The acquisition strategy revealed Perplexity's deep understanding of the distribution challenge in browsers. Chrome represents one of the most powerful sources of new training data in existence, as per reports. For an AI company, access to Chrome's data streams would provide unparalleled insights into how people actually use the web, far beyond what any startup could gather independently.
However, the Chrome gambit ultimately showed the limits of disruption in mature markets. Google's antitrust case, which initially seemed likely to force significant structural changes, resulted in a much more modest outcome. Rather than divesting Chrome, Google was merely required to share search data, a requirement that, while potentially beneficial to competitors like Perplexity, falls far short of the access that owning Chrome would have provided.
As former Google executive Ari Paparo told Fortune, "the DOJ and the courts are not going to blindly empower a new monopoly just to replace the one they are breaking up." This regulatory realism highlights a broader challenge for any potential Chrome successor.
Should it be AI-first or AI-enhanced?
The failure of Perplexity's Chrome acquisition attempt forces a deeper examination of the choices facing companies building AI-powered browsers. The question is whether it's more effective to build search capabilities into an AI platform or to integrate AI capabilities into an existing search platform.

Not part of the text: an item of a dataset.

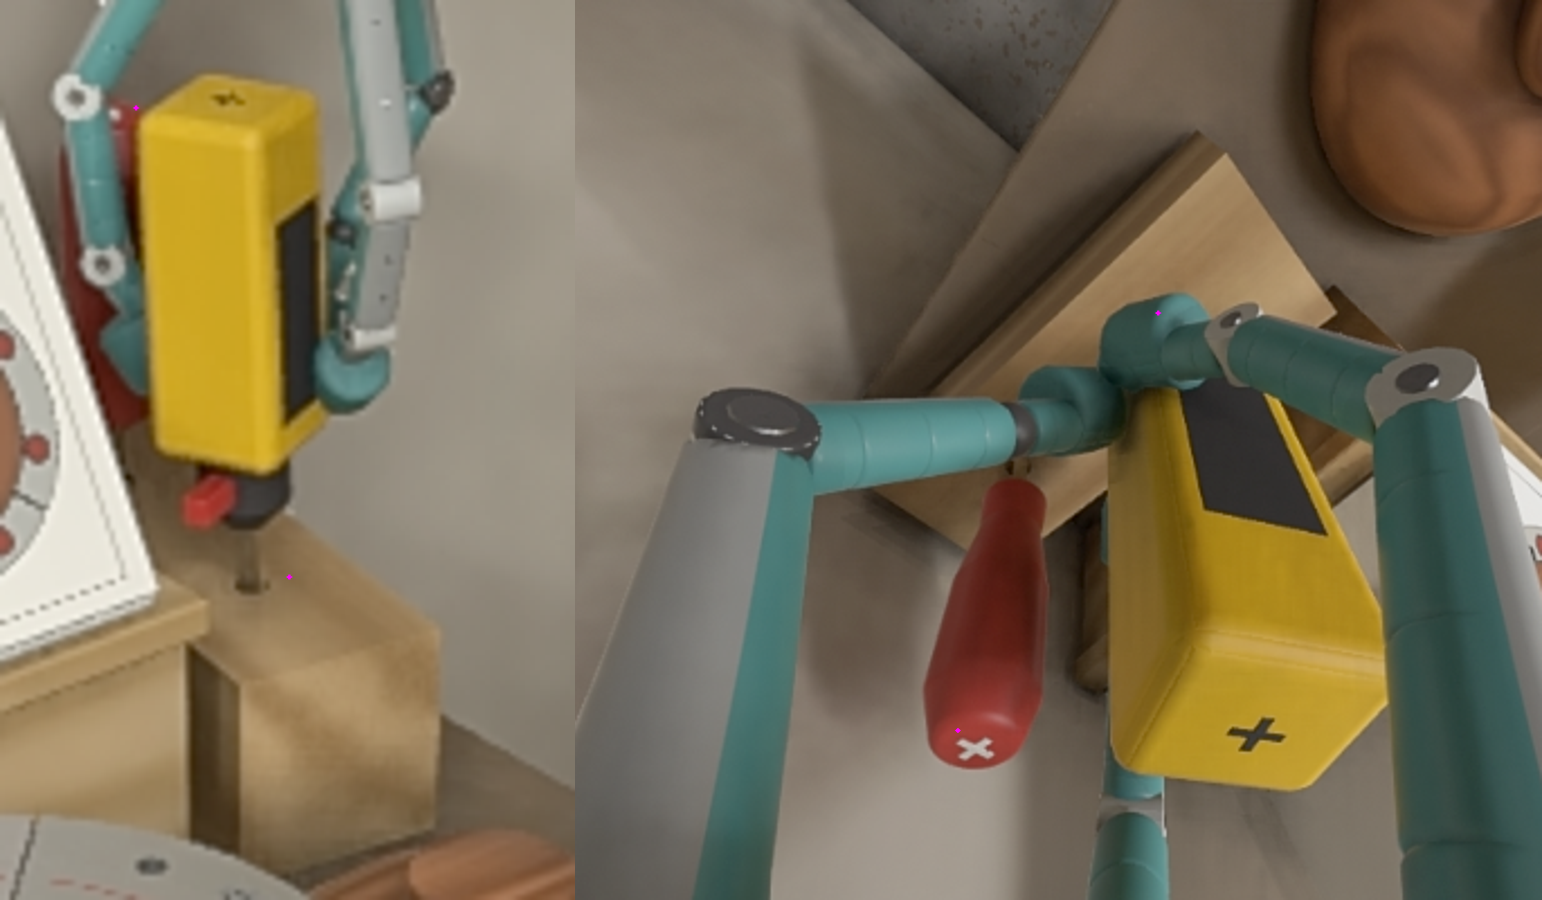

Google's approach takes the latter strategy: taking an established search infrastructure that processes billions of queries daily and gradually integrating AI capabilities. Chrome has integrated Gemini into search, Google Lens sidebar features, and tab comparison tools. The advantage is clear: Google can introduce AI features to billions of existing users without requiring them to change their browsing habits.

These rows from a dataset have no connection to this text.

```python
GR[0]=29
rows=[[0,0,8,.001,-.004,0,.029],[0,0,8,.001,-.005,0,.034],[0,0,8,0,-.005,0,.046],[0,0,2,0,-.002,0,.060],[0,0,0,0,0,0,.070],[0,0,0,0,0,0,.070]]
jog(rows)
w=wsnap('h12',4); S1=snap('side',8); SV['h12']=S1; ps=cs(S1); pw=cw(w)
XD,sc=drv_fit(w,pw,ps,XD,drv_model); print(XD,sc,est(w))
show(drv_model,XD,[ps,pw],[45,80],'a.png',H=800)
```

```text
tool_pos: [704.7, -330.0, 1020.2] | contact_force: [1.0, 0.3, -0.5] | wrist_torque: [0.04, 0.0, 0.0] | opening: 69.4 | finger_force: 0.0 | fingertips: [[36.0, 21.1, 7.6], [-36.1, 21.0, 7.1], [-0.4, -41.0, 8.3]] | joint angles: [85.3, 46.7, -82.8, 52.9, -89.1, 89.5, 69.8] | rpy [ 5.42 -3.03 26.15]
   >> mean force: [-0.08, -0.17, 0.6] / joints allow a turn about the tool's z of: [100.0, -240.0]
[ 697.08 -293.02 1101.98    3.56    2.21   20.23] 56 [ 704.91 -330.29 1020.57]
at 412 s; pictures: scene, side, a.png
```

Perplexity's approach with Comet takes the former strategy: building a browser around AI capabilities from the ground up. This allows for deeper integration and more sophisticated agentic behaviours, but it requires users to abandon familiar workflows and trust a new platform with sensitive data. We generally use Google, and it’s a wonder whether this is likely to change in the near future.

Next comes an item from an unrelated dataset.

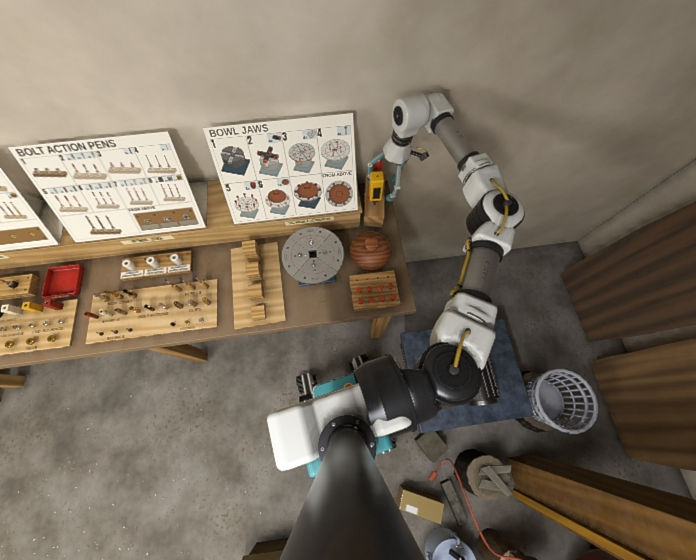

The market response suggests that users prefer evolution to revolution. Despite Comet's innovations in agentic AI, adoption has been limited to Perplexity's existing user base and early adopters. Currently available to Perplexity Max subscribers at $200 per month, Comet is being rolled out by invitation only over the next few weeks.
While CEO Aravind Srinivas compared the demand to Gmail's early launch on LinkedIn, Gmail succeeded because email was fragmented across multiple providers, but browser usage is dominated by a single platform.
The structural advantages of Google's position extend beyond user numbers. Chrome's integration with Google's broader ecosystem, from search to Gmail to Google Workspace, creates switching costs that go far beyond browser preferences. Users would need to replicate not just their bookmarks and extensions, but their entire digital workflow around a new platform.
The security vulnerabilities discovered in Comet highlight another asymmetry between AI-first and AI-enhanced approaches. When Google adds AI features to Chrome, those features operate within an established security framework developed over decades of browser evolution. When Perplexity builds AI into Comet from the ground up, every interaction between the AI and web content creates potential security implications that traditional browsers never had to consider.
Looking ahead, while the Comet browser shows innovation in agentic AI and offers features that traditional browsers cannot match, it enters a market where the existing browsers possess advantages in distribution, data, and user loyalty.
In a market where Google and Apple still own nearly 85% of global browser traffic, the challenge is convincing users that better technology is worth the disruption of change.